Yoga Therapy in Trauma Care

I have studied a number of courses with Dr Desikachar. They have all been excellent.  Well structured, well prepared, containing excellent information and taught in a timely fashion.  Here I write regarding a course on Trauma or Paritapa that I have studied most recently with Dr Desikachar. 

I have been a psychological trauma specialist for over 26 years.  I was interested to study this course with Dr Desikachar, as I was interested to learn about the connections between Trauma Theory with Yoga and Yoga Therapy.  Right form the outset Dr Desikachar presented several models that I had not come across previously. He built the course gradually, teaching the Definitions of Trauma and basic Trauma theory and types of trauma followed by kinds of Trauma as identified in Yoga Therapy. As this course was for Yoga students who were interested in, but whom may not have previous knowledge of trauma theory, it was necessary to go back to the basics.  The course covered symptoms of trauma both short and long term, and the causes of trauma both from a Western and Yogic perspective.  It them went into the Effects of trauma including Dissociative Disorders.

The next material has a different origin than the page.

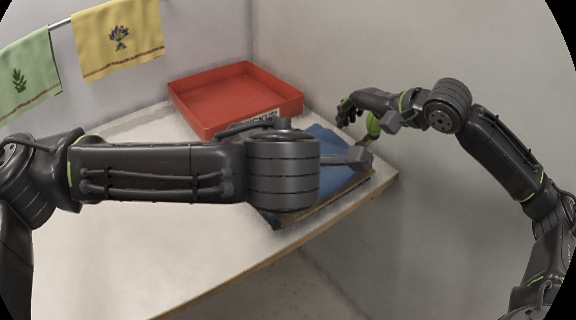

The concept of Duhkha Samyoga  (the pain trap) was discussed with reference to Modern neuroscience perspectives.  What I found most interesting was the description of the effect of trauma on the Cakra and Prana Systems which is how Yoga understands the impact on the person, and where the transformation process can ensue.  Dr Desikachar covered this in some detail.

The more I study Yoga the more I find that it is both simple and extremely complex.  I find that Dr Desikachar is an entertaining speaker who has a complete grasp of his teaching subject. He has a unique ability to synthesis complex concepts in such a way that the layperson is able to grasp the ideas and concepts.  Furthermore, Dr Desikachar has the ability to integrate Yogic concepts with Western thinking, which is particularly helpful for the Westerner.

What delighted me the most about this course was the description regarding “Re-negotiation” in treatment.  Here was a Yogic description of a treatment process I have developed in my own work, using “Re-negiotiation as a process of Smirti-Sodhana, creating new Samakara-s based on new memories.”  I would now like to follow up with a module purely on treatment.

In most of Dr Desikachar’s courses, personal practice is encouraged, but with the Trauma course this was not delved into, no doubt due to the lack of safety that could ensue if the participants were encouraged to access their own traumatic memories whilst under-going an internet study course without personal support.  Hence the material in this course was kept at the cerebral level rather than the personal. 

In short, I would highly recommend this course to students who wished to learn about Trauma seen from a Western and Yogic perspective.  It would suit students of Yoga Therapy or, Yoga Teachers who want a greater understanding of aspects of functioning their Yoga students may be dealing or struggling with.